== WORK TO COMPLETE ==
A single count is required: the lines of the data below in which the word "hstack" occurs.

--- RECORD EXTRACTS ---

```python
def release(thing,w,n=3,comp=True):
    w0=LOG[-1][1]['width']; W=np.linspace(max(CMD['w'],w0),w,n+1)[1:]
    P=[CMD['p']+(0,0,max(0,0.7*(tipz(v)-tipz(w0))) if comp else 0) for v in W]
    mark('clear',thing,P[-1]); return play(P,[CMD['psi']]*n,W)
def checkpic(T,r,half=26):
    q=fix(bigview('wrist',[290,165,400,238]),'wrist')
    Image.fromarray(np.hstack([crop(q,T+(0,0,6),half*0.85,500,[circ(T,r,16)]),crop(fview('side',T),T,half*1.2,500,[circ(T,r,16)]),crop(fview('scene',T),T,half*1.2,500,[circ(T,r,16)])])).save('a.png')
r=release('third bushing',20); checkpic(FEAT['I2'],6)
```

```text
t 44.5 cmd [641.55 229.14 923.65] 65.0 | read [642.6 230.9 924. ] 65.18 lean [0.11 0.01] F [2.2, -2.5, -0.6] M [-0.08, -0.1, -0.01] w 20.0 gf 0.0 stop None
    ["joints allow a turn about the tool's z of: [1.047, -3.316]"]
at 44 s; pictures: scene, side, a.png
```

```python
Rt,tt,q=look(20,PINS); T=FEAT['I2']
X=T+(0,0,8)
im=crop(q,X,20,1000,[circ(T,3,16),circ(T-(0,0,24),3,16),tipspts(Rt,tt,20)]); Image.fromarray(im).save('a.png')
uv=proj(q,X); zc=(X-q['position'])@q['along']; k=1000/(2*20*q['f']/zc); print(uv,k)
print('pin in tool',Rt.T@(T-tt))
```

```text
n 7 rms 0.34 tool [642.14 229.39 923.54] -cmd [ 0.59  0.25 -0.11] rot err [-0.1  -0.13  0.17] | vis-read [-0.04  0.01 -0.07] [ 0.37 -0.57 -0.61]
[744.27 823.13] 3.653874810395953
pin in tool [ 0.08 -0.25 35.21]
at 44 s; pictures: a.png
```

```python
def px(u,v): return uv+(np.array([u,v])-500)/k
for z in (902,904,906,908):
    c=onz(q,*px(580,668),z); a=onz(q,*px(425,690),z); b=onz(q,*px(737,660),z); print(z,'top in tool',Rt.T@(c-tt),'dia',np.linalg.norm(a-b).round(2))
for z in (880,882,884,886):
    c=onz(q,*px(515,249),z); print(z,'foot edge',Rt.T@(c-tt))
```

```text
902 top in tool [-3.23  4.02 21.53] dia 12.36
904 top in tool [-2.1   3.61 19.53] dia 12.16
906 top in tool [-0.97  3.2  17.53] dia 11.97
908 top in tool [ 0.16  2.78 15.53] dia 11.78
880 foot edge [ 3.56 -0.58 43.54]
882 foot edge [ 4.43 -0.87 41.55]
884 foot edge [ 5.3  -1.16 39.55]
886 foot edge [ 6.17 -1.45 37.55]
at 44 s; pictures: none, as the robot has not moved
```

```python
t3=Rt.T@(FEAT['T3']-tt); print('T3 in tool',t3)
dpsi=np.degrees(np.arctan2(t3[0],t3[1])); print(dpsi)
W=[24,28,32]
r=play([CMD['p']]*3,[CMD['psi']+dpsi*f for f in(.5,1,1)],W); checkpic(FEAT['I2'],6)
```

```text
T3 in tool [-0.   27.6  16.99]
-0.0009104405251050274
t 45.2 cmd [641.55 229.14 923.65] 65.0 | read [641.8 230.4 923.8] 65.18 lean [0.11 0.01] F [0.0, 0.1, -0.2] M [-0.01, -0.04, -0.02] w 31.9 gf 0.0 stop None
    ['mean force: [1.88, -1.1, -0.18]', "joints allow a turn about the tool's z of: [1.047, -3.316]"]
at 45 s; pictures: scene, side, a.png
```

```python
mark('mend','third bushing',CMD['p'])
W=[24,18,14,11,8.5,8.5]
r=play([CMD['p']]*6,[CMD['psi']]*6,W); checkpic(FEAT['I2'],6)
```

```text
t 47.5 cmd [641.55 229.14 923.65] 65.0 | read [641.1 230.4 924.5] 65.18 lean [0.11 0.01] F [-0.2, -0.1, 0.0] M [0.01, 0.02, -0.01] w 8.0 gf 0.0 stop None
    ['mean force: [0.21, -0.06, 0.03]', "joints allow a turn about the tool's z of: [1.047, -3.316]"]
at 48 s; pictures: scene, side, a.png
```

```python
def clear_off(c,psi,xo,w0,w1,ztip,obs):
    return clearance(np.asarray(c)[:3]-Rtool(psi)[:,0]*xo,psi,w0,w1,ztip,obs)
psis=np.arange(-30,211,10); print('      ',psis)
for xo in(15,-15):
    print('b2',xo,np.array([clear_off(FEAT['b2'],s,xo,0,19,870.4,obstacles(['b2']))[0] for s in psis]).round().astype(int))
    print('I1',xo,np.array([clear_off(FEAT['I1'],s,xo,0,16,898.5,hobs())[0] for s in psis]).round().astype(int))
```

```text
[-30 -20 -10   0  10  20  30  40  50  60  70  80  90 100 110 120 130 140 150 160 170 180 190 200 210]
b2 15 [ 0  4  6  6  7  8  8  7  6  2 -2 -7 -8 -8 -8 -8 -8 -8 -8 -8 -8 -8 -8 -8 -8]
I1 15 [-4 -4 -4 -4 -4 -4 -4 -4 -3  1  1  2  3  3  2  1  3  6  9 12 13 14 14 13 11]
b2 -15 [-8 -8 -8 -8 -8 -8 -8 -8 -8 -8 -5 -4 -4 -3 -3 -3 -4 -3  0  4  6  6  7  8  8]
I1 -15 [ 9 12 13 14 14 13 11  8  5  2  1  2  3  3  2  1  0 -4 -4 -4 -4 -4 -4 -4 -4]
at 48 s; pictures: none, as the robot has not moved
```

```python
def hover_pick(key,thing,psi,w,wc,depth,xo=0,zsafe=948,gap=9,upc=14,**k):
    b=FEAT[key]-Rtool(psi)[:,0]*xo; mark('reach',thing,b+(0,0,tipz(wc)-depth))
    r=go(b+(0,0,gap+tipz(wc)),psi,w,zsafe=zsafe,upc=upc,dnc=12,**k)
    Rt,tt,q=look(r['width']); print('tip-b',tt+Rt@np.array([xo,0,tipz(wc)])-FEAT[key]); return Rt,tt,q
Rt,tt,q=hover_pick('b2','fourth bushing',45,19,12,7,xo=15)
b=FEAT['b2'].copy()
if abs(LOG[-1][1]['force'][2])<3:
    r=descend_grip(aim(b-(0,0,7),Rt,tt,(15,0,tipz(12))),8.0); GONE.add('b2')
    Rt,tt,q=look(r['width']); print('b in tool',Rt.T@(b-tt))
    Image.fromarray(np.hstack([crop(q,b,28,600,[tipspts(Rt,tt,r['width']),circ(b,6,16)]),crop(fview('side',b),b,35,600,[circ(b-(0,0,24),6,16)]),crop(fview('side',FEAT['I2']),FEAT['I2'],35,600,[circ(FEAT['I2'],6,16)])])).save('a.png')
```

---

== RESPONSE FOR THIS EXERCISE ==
2